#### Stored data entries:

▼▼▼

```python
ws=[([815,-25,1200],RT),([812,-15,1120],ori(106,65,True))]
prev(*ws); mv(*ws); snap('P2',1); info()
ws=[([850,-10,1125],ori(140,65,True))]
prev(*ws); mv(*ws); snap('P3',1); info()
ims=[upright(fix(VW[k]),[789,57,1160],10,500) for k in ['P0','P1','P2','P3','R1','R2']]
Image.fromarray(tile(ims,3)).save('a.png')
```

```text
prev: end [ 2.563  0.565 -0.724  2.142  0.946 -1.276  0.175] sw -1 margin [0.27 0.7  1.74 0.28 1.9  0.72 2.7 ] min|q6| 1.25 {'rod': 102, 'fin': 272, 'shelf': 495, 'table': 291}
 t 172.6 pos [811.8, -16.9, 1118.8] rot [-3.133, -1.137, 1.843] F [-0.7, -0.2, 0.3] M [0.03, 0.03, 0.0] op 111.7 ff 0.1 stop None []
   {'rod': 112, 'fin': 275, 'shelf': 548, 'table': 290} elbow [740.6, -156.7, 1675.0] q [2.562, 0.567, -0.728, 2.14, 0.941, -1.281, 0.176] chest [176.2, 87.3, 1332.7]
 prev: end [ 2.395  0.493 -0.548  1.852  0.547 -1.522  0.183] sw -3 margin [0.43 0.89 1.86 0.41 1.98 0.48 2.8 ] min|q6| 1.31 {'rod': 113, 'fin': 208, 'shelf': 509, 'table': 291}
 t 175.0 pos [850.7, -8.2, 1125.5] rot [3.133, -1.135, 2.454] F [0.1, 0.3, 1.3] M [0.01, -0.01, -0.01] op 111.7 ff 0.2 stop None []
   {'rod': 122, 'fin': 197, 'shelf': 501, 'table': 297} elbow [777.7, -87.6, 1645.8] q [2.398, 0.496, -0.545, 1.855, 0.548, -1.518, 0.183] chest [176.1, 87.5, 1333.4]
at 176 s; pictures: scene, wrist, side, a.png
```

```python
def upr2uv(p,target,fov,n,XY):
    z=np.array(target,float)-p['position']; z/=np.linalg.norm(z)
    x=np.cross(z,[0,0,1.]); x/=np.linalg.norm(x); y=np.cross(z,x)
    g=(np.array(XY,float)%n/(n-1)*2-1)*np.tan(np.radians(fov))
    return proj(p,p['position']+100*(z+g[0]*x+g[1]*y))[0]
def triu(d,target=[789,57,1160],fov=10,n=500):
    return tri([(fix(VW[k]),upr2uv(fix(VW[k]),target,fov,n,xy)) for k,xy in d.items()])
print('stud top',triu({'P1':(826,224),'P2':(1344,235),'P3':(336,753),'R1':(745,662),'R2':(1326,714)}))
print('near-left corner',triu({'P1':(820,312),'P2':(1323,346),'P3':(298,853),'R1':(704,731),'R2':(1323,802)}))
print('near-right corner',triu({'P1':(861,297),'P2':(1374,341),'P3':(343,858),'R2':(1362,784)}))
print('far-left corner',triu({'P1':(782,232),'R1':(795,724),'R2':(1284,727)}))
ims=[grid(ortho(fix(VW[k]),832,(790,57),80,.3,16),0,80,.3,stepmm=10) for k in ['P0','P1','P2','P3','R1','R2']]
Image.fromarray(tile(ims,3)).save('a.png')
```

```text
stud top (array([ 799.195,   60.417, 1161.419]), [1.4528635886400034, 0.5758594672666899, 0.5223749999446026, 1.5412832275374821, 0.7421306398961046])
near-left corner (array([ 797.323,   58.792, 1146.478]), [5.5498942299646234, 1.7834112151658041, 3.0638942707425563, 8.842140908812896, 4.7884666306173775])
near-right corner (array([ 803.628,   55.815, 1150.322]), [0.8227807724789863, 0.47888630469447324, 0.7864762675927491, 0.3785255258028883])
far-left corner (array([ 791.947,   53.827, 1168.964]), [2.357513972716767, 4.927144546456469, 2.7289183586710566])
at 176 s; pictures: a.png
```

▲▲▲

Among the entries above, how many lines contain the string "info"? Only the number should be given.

2